Abbiamo analizzato già nell’ultimo anno, e più di una volta, l’utilità che può avere l’intelligenza artificiale per un ristoratore, ma ci si limitava ad ausilii meramente tecnici per comparti come la razionalizzazione del menù e cose del genere. “Con l’aumento della capacità e della duttilità dell’IA generativa nell’ultimo decennio, molti ristoranti l’hanno adottata per monitorare l’inventario, pianificare i turni e altre attività operative.

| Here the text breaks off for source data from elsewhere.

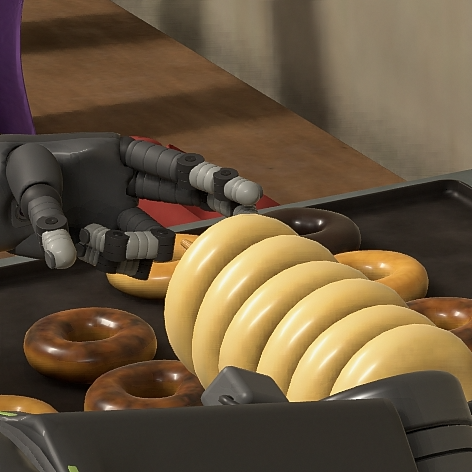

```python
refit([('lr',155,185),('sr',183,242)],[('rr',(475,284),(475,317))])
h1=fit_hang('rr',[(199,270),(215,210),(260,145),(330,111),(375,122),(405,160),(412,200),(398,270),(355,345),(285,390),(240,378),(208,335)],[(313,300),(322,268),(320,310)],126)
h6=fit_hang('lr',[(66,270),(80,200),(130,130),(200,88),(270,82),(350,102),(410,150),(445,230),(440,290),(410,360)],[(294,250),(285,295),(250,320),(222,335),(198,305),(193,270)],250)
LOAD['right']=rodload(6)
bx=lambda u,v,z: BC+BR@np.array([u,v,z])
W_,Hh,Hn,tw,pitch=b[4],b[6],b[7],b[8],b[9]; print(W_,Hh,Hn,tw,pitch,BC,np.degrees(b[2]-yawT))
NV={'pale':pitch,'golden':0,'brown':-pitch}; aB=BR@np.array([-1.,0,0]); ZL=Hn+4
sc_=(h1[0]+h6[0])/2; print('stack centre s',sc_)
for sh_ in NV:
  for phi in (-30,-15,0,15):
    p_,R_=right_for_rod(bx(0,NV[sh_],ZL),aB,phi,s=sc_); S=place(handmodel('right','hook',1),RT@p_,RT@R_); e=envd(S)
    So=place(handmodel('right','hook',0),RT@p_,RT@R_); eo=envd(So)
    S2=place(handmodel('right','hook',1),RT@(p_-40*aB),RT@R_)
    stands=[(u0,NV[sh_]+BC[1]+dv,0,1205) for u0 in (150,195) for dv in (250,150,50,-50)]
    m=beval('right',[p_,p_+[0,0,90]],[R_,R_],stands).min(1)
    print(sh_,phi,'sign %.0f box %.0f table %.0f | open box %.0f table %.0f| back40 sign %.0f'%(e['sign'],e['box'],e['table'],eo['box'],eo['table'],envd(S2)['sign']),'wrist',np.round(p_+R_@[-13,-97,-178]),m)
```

Gli chef non sono stati altrettanto rapidi nel chiedere aiuto ai bot per ideare nuove idee, nonostante artisti visivi, musicisti, scrittori e altri creativi abbiano collaborato attivamente con la tecnologia”, scrive Pete Wells. Beh, ora il muro è stato sfondato: “Pochi si sono tuffati a capofitto in questa avventura come sta facendo Achatz con il suo menu per Next, ma anche alcuni dei suoi colleghi stanno esplorando il mondo, chiedendo all’intelligenza artificiale generativa di suggerire spezie, di creare immagini che mostrino l’aspetto di uno spazio riprogettato o di un nuovo piatto, o di impartire loro corsi accelerati sui dettagli più raffinati della fermentazione”. Stiamo comunque tranquilli: si tratta di ‘aiutini’ e basta, impensabili da realizzare comunque senza persone in carne e ossa. “Cucinare rimane, in fondo, un’esperienza umana. Non è qualcosa che credo possa o debba essere replicato da una macchina”, commenta Dominique Crenn, supercuoca stellata californiana, che da parte sua ha categoricamente escluso il ricorso a simili mezzi.

 

Morale della storia: si prevedono Achatz … amari per la cucina tradizionale.